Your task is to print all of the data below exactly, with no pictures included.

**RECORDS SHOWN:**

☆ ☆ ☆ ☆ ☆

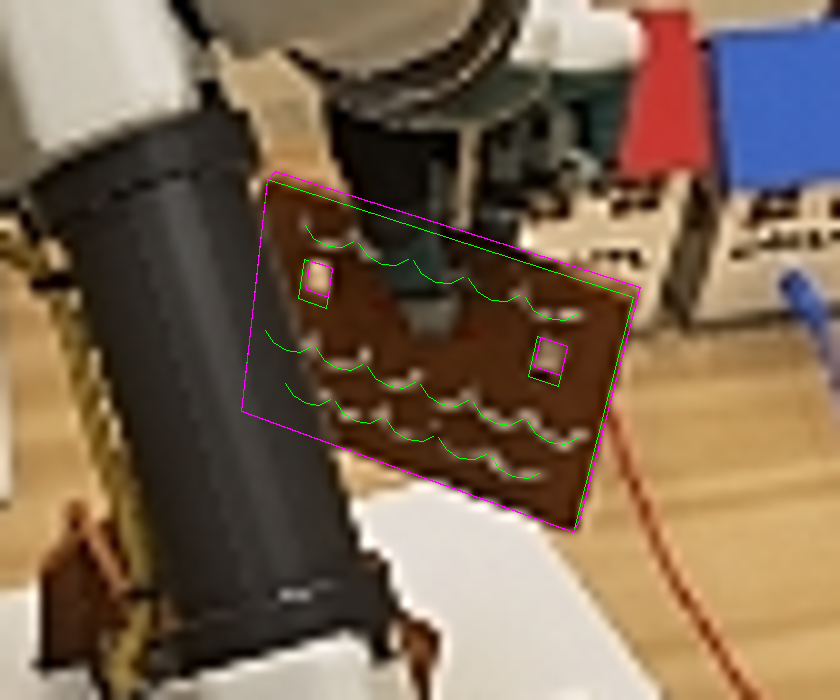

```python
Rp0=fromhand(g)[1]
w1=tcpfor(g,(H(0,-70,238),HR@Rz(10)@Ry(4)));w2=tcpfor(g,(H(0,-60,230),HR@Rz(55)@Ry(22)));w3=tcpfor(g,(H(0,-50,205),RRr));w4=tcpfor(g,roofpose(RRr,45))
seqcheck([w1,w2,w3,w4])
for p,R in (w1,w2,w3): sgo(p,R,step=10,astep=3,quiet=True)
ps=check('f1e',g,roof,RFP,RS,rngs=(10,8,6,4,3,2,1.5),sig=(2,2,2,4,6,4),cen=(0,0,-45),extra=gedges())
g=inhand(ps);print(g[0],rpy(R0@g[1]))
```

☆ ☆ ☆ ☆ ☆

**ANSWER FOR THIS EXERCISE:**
```python
Rp0=fromhand(g)[1]
w1=tcpfor(g,(H(0,-70,238),HR@Rz(10)@Ry(4)));w2=tcpfor(g,(H(0,-60,230),HR@Rz(55)@Ry(22)));w3=tcpfor(g,(H(0,-50,205),RRr));w4=tcpfor(g,roofpose(RRr,45))
seqcheck([w1,w2,w3,w4])
for p,R in (w1,w2,w3): sgo(p,R,step=10,astep=3,quiet=True)
ps=check('f1e',g,roof,RFP,RS,rngs=(10,8,6,4,3,2,1.5),sig=(2,2,2,4,6,4),cen=(0,0,-45),extra=gedges())
g=inhand(ps);print(g[0],rpy(R0@g[1]))
```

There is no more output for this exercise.